Question

If three numbers are randomly selected from the set \( \{1,2,3,\dots,50\} \), then the probability that they are in arithmetic progression is: 

• A. \( \frac{3}{50} \)
• B. \( \frac{3}{98} \)
• C. \( \frac{3}{49} \)
• D. \( \frac{3}{25} \)

Hint:

To count sequences forming an arithmetic progression, consider choosing the middle term first and then counting valid common differences while ensuring values remain within the given set.

Answer 1

The Correct Option is B

Step 1: Total Ways to Select Three Numbers 
The given set is: \[ \{1,2,3,\dots,50\}. \] The number of ways to choose any three numbers from this set is: \[ \text{Total selections} = \binom{50}{3} = \frac{50!}{3!(50-3)!} = \frac{50 \times 49 \times 48}{6} = 19600. \] 

Step 2: Counting Selections that Form an Arithmetic Progression 
For three numbers to be in arithmetic progression, they must be of the form: \[ a-d, a, a+d. \] where \( a \) is the middle term, and \( d \) is the common difference. The constraints are: - \( a-d \geq 1 \), - \( a+d \leq 50 \). Rewriting: \[ 1 \leq a - d, \quad a + d \leq 50. \] The number of valid sequences is determined by choosing \( a \) and \( d \) such that they remain within the set boundaries. Counting possible values of \( (a,d) \): - The middle term \( a \) can be any value from 2 to 49. - The common difference \( d \) can range from 1 to \( \min(a-1, 50-a) \). Summing up all valid pairs: \[ 1 + 2 + \dots + 24 = \frac{24 \times 25}{2} = 300. \]

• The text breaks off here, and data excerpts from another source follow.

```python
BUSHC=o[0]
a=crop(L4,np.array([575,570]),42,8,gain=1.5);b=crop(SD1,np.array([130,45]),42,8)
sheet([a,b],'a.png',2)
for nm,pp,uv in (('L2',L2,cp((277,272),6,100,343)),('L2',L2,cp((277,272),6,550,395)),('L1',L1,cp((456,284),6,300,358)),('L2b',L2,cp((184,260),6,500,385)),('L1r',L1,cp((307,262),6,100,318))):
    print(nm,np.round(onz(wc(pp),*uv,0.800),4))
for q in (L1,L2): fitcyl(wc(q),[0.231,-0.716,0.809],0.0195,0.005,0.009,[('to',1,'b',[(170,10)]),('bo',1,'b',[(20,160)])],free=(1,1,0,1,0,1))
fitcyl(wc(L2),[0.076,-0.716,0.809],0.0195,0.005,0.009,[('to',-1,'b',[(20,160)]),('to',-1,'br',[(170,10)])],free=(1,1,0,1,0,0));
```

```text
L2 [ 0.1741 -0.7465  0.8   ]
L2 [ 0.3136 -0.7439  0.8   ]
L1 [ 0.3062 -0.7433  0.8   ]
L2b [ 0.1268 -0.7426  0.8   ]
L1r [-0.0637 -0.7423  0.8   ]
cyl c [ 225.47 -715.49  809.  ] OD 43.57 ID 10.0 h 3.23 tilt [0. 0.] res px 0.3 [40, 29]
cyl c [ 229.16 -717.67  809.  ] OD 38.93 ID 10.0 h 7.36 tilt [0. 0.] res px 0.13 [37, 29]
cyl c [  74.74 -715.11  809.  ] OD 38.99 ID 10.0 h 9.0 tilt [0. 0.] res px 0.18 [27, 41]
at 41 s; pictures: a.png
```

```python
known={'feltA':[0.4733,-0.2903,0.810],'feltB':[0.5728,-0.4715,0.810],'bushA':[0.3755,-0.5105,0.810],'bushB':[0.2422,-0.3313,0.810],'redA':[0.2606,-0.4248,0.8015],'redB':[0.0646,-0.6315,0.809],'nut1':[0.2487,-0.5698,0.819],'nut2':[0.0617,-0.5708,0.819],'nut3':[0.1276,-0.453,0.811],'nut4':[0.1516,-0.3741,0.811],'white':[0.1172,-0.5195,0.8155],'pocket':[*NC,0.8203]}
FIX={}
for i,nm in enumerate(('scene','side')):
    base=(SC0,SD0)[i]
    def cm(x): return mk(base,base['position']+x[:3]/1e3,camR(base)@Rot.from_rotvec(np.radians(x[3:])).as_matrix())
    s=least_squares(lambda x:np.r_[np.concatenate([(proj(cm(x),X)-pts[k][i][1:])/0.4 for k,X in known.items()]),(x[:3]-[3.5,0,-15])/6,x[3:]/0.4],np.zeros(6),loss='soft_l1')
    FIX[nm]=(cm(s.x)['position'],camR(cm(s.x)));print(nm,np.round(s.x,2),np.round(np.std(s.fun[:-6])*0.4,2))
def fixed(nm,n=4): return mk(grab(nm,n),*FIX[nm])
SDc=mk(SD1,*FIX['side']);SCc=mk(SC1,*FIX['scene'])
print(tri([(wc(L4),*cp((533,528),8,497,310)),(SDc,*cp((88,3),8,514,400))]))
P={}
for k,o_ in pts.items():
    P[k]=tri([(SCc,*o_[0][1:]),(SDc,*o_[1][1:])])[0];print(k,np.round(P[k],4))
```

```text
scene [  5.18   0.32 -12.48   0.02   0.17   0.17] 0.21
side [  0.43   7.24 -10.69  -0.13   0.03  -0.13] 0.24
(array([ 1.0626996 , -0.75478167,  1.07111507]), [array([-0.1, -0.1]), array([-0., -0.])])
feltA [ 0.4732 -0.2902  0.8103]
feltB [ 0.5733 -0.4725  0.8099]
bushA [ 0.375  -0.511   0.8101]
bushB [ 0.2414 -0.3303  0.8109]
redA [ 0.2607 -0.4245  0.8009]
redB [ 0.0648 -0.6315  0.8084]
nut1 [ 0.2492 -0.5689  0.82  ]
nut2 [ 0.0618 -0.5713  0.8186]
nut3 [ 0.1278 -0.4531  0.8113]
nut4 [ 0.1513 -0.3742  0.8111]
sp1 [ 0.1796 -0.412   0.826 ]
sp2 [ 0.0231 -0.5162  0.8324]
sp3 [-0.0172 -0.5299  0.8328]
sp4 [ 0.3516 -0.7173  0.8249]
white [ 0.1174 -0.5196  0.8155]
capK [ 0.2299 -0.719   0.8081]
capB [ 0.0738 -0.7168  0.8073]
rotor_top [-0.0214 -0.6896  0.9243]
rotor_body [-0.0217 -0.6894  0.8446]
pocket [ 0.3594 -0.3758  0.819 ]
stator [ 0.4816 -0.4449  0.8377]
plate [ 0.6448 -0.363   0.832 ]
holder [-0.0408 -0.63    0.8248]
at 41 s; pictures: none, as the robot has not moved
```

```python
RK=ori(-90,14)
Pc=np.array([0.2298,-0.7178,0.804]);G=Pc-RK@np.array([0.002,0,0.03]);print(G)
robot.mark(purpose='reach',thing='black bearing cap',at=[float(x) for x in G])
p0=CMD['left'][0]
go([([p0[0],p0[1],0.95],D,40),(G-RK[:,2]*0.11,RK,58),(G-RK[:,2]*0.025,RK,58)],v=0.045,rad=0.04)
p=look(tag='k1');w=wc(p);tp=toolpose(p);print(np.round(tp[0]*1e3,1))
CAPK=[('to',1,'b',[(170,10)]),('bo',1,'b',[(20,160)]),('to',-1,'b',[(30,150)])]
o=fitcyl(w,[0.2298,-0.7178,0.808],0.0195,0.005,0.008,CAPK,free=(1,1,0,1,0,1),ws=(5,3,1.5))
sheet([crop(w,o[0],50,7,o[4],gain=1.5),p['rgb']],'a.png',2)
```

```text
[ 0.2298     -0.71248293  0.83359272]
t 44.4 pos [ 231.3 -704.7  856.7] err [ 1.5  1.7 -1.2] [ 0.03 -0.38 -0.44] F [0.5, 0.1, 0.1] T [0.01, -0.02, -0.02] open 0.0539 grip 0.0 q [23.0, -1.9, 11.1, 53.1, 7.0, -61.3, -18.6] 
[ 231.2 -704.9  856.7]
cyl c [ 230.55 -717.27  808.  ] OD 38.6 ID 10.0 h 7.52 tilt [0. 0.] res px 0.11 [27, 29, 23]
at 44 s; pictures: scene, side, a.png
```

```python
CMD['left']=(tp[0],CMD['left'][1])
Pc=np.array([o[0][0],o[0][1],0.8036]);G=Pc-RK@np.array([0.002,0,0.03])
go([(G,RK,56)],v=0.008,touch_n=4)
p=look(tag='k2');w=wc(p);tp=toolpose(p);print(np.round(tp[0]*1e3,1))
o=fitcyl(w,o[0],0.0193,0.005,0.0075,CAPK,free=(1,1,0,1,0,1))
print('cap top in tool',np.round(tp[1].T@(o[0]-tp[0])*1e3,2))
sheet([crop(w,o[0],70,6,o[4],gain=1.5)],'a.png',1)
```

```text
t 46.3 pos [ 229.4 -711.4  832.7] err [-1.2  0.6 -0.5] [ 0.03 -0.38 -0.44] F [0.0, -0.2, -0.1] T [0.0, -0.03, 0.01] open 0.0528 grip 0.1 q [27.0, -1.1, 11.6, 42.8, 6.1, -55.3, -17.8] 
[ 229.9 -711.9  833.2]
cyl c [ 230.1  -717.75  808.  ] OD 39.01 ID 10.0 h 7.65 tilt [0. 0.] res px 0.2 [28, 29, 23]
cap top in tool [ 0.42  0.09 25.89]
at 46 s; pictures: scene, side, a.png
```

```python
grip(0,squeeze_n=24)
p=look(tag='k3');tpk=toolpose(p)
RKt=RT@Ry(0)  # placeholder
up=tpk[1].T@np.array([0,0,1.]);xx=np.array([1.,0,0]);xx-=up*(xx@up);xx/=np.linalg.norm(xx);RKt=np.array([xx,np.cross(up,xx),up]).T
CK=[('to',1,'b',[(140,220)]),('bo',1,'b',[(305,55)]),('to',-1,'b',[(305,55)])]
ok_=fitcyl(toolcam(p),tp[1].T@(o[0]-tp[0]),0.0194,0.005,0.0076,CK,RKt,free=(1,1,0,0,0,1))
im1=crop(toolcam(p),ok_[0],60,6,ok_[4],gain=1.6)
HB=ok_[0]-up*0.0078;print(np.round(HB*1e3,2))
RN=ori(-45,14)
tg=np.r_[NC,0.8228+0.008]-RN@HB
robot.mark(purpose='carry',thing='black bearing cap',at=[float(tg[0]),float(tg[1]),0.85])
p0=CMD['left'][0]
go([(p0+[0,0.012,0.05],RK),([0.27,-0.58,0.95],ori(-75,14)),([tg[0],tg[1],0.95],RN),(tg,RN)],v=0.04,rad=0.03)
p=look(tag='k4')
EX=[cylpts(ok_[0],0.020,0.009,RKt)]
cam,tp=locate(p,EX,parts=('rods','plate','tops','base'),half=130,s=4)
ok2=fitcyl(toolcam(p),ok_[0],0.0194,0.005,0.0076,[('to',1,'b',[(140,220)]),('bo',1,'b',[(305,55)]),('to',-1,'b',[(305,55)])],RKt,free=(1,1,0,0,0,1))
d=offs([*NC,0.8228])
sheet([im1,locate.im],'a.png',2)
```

Step 3: Computing Probability 
\[ P(\text{AP}) = \frac{\text{favorable cases}}{\text{total cases}} = \frac{300}{19600}. \] Simplifying: \[ P(\text{AP}) = \frac{3}{98}. \] 

Step 4: Conclusion 
Thus, the final probability that three randomly selected numbers form an arithmetic progression is: \[ \boxed{\frac{3}{98}}. \]